An Era of Eras

By: Guest Authors

By: John Hutchison

In his farewell address in January of 1989, Ronald Reagan described America in the eloquent and beautiful way only he could. In this, he reminded us of the imagery of the U.S. that has stood the test of time. “A Shining City Upon A Hill.” This quote, originally from John Winthrop when describing his visions of America and its future significance in the world, encapsulated the feelings of true Americans. It even revealed to many that they harbored deep wells of emotion for this great Nation which they had never previously recognized.

Ronald Reagan did not create these feelings. He did not simply play upon our emotions with his skills as an actor and make us believe in a fairy tale. Instead, like Glenda in “The Wizard of Oz” explaining to Dorothy that the power to return home was there with her all along, President Reagan demonstrated to us that we did have a nation in which we could believe. Pride and love of country were instilled in all of us. We were, each individual, suddenly and acutely aware of the stature, magnanimity, and greatness our beloved America held and offered to the world.

When an American stops and observes, they still can see this awesome depth of national character. They see people risking everything, their lives, the security of their homes, many times even the very survival of themselves and their families, to come and live a life of freedom, joy, and hope that only the U.S. can give.

Last November, we elected a new president. It was stated by a few that this was the end of the Reagan era and the beginning of a new one. This new era, if the short history of this new president can be any type of guide, is completely divergent from the previous. President Obama holds that America is broken and in need of repair. This, in fact, is the very reasoning he lists as the cause of Ronald Reagan’s popularity. He has stated that Reagan in some manner took advantage of or capitalized upon the discontent of Americans. True, there was discontentment and anger in 1980. The anger was centralized and rightly aimed at the Carter administration. This does not, however, paint an accurate picture of the reasons America so loved, and continues to reflect pridefully at, President Reagan. It is also not the reason people even now, nearly 30 years after he was first elected, rate him as not only the best president of our time, but 2nd only to Abraham Lincoln in our nation’s history. It’s not what Reagan stood against or saw wrong, but what he stood for and saw as good, right, and blessed by God.

Ronald Reagan understood that being a leader is not seeing what’s wrong and hoping to change it. It’s finding what is right and expounding upon it. We would not raise a child simply by correcting their errors and punishing them when they make a mistake. We do that only when absolutely necessary. What we do, instinctively, is tell them what is right. We praise them when they succeed. Similarly, Reagan saw past the despair and international brow beating of the United States.

He saw a nation who wanted to give to the world. He saw the true Spirit of America. He did not say that America was broken, as it was not. He pointed us out to each other and to the world. In 1973, in the beginning stages of his rise to national prominence, he said, “…the one thing we must be on guard against is thinking that…the system has failed. The system has not failed.
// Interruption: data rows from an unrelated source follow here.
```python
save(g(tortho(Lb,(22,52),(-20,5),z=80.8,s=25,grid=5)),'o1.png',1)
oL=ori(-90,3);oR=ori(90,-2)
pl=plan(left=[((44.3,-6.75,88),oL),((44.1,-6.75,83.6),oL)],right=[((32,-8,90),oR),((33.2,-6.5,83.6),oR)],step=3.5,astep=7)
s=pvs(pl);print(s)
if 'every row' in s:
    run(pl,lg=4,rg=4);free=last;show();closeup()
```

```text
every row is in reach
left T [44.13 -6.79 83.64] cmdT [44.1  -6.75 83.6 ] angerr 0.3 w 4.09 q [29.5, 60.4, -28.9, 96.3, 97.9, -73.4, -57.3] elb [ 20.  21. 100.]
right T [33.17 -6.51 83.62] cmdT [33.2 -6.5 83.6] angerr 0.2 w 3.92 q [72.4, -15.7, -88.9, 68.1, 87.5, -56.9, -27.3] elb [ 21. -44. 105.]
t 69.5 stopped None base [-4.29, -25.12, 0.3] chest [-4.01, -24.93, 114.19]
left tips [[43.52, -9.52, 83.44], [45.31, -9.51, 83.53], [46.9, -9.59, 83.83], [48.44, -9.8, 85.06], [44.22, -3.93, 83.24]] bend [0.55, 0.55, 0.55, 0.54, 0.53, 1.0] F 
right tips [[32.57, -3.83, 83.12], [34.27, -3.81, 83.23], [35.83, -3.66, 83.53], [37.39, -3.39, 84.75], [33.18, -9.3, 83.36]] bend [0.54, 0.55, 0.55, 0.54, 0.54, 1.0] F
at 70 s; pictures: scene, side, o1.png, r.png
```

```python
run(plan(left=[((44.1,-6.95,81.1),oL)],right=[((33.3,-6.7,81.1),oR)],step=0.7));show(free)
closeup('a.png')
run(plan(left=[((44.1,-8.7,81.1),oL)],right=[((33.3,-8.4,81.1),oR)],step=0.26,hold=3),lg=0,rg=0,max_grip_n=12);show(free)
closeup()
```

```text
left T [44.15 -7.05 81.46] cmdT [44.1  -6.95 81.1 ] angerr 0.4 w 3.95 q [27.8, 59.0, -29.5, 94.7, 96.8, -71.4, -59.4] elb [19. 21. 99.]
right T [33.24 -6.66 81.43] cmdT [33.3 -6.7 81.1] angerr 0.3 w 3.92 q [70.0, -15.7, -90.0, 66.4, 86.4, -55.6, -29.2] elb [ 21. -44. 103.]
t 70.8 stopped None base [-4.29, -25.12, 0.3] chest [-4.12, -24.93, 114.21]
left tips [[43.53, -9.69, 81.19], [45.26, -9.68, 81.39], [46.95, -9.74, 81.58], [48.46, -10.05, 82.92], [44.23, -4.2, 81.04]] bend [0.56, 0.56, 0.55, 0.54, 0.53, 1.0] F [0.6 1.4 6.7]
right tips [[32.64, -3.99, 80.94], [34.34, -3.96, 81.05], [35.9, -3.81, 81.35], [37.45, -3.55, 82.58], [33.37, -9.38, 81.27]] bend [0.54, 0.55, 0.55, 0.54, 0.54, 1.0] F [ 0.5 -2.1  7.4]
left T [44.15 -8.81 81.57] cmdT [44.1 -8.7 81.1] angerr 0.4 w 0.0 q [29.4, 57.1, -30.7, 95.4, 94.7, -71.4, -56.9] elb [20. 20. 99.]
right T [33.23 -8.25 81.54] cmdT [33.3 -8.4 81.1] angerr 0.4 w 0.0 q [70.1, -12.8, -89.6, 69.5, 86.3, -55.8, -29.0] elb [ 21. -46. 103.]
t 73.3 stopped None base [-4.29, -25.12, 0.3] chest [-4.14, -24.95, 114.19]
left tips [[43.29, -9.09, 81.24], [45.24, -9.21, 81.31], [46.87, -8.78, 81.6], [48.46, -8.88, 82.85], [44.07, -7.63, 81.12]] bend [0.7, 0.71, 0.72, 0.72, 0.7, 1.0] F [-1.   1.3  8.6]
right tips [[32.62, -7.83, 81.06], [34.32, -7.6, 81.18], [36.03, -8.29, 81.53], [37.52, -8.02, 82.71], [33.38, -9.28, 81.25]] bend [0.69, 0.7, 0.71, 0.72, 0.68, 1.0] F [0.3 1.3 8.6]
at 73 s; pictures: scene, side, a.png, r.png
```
Some human beings have failed the system.” Time and again he showed with great emotion the love of his nation and its people. Ronald Reagan did not lead by getting us to believe that we were the cause of the problems and he was the solution. He showed us the opposite. We were the solution.

A true leadership role also requires not governing by the ever-changing whim of individuals, but by knowing what is right and never compromising these principles. Reagan raised the ire of many, both locally and internationally. However, the people of the United States always knew that he loved his country. They saw his belief that this country was wonderful, and knew his only goal was to extend its grandeur.

So to all, I say the Reagan era is not over. This country will weather the new administration with barely a scratch. Our values will not be forgotten or overlooked. We will find another leader who espouses our own heartfelt feelings towards this, our greatest nation in the world. Then will we reemerge strong, with conviction, and undeterred.